In the first two degrees the
square and compasses denote the earth and inculcate and impress upon us the
desirability of curbing our passions; in the third degree the compasses
symbolize what is heavenly, because to our ancient brethren the visible
heavens bore the aspect of circles and arches, geometrical figures produced
with the compasses.
In some of the monitors we
are told that "the compasses are peculiarly consecrated to this degree," but
the reasons there given are not satisfying. In ancient symbolism the square
signified the earth, while the circle, a figure produced with the compasses,
signified the sun or the heavens. The square therefore symbolized what is
earthly and material while the compasses signified the heavenly and the
spiritual. It is not without significance, therefore, that in the Entered
Apprentice degree, both points of the compasses are beneath the square; that
in the Fellow Craft degree one point is above the square, while in the
Master's degree both points are above, signifying that in the true Master, the
spiritual has obtained full mastery and control over the earthly and the
material. (10)
DISCALCEATION
Discalceation, or the
plucking off of one's shoes, was in the Entered Apprentice degree, as we there
learned, a symbol of fidelity to our fellow man. In this degree, however, it
alludes to an ancient act of homage paid by man to Deity, namely, the Eastern
custom that prevailed among both Jews and Gentiles of entering only barefooted
into any sacred place or upon any holy ground. In the one case, this practice
was a testimony of man to man; in the other, it is a testimony of man to his
Creator.
Pythagoras taught his
disciples in these words, "offer sacrifice and worship with thy shoes off."
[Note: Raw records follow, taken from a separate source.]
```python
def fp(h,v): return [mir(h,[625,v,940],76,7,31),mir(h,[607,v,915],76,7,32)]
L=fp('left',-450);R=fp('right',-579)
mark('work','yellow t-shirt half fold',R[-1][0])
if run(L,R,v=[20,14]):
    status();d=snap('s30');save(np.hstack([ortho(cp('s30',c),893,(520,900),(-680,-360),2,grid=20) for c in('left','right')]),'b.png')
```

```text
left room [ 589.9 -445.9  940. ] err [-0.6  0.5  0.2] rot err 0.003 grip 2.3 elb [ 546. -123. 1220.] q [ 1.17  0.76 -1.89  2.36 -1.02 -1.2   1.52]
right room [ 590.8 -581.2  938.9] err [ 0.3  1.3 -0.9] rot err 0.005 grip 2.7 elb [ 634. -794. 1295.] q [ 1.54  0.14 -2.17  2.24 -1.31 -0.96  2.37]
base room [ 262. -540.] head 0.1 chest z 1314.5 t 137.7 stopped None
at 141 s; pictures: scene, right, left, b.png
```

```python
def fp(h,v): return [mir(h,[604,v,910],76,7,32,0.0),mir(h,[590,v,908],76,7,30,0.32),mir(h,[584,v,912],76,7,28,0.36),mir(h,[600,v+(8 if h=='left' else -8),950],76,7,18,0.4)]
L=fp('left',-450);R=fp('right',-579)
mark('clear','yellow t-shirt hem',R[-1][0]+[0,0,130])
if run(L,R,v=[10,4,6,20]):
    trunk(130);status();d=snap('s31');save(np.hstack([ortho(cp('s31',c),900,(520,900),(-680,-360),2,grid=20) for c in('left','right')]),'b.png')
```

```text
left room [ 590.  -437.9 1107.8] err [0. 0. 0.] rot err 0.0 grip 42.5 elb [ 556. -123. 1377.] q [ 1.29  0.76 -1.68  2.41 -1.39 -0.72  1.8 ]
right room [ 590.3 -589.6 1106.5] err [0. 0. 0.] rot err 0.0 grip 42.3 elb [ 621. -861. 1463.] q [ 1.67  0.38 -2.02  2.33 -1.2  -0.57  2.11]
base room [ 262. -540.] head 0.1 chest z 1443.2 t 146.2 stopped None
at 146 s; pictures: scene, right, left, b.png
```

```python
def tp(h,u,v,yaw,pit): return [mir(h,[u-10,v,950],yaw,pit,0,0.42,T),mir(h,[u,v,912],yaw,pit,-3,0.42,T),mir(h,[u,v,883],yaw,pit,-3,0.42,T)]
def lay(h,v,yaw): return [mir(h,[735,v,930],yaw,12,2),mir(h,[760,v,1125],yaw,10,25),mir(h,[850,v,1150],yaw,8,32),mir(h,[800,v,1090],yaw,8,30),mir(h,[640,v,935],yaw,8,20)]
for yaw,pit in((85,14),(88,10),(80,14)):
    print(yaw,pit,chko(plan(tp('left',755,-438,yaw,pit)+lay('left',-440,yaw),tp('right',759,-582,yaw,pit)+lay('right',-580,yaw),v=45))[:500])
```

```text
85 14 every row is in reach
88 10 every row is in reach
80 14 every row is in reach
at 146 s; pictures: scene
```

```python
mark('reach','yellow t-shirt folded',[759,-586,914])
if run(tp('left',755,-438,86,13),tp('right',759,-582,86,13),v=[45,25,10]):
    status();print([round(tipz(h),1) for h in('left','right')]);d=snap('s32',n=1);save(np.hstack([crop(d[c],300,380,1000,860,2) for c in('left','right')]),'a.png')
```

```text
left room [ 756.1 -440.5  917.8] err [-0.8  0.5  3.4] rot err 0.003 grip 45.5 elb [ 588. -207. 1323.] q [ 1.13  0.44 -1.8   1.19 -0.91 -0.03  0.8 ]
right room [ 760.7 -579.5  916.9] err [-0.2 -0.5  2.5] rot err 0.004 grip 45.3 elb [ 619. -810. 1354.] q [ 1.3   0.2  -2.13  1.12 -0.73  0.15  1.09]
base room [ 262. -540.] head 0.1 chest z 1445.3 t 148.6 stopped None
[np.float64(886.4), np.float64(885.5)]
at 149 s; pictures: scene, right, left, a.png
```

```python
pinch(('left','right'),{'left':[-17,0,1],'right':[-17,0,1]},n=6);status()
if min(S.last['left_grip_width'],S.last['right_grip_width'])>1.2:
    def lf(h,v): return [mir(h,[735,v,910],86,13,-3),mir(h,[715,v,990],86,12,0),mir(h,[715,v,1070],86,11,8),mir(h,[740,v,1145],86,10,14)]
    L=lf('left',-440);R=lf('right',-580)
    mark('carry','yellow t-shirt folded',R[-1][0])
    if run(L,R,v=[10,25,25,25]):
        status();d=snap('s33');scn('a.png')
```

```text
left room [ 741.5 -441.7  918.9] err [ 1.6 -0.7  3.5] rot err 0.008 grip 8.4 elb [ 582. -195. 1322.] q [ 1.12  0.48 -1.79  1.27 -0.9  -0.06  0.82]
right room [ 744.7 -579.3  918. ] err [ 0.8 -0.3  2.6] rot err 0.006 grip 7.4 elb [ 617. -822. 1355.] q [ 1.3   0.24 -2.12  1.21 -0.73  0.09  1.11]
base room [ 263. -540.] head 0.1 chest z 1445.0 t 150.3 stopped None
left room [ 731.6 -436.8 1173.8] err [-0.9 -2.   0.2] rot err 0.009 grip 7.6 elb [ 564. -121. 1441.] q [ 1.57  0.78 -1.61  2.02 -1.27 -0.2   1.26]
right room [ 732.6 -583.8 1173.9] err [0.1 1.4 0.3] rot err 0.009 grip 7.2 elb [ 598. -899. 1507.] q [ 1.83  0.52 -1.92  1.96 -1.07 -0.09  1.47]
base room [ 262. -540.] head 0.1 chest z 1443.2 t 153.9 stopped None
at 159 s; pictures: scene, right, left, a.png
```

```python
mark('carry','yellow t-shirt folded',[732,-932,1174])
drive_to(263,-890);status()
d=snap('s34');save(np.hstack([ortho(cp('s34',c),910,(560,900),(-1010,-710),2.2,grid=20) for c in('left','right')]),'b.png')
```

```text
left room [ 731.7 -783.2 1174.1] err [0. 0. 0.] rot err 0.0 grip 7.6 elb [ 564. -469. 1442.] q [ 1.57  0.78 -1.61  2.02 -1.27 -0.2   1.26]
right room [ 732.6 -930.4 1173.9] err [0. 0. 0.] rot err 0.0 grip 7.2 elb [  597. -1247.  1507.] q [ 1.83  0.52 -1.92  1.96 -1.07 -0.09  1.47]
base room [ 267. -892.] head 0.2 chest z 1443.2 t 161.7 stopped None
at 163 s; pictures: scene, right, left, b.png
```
Adam Clarke includes the universality of this custom among his thirteen proofs
that all mankind has descended from common ancesters. A Master Mason's lodge
represents, as we have seen, the Holy of Holies of Solomon's Temple into which
the High Priest alone entered only once yearly, and then with bare feet. The
lodge in some of the old rituals is said to stand on holy ground. God said to
Moses at the burning bush: "Put off thy shoes from thy feet, for the place
whereon thou standest is holy ground." (11)
Note also the deeper
significance of the shock of reception as the degrees progress. In the first,
the appeal is to the sense of fear, in other words, purely physical. In the
second, appeal is made to the moral sense and inculcates fair dealing with
men, but in the third it is not merely to our sense of justice towards our
fellow man, but to our brotherly love for him and to those higher reflective
elements of our nature whose proverbial seat is the breasts.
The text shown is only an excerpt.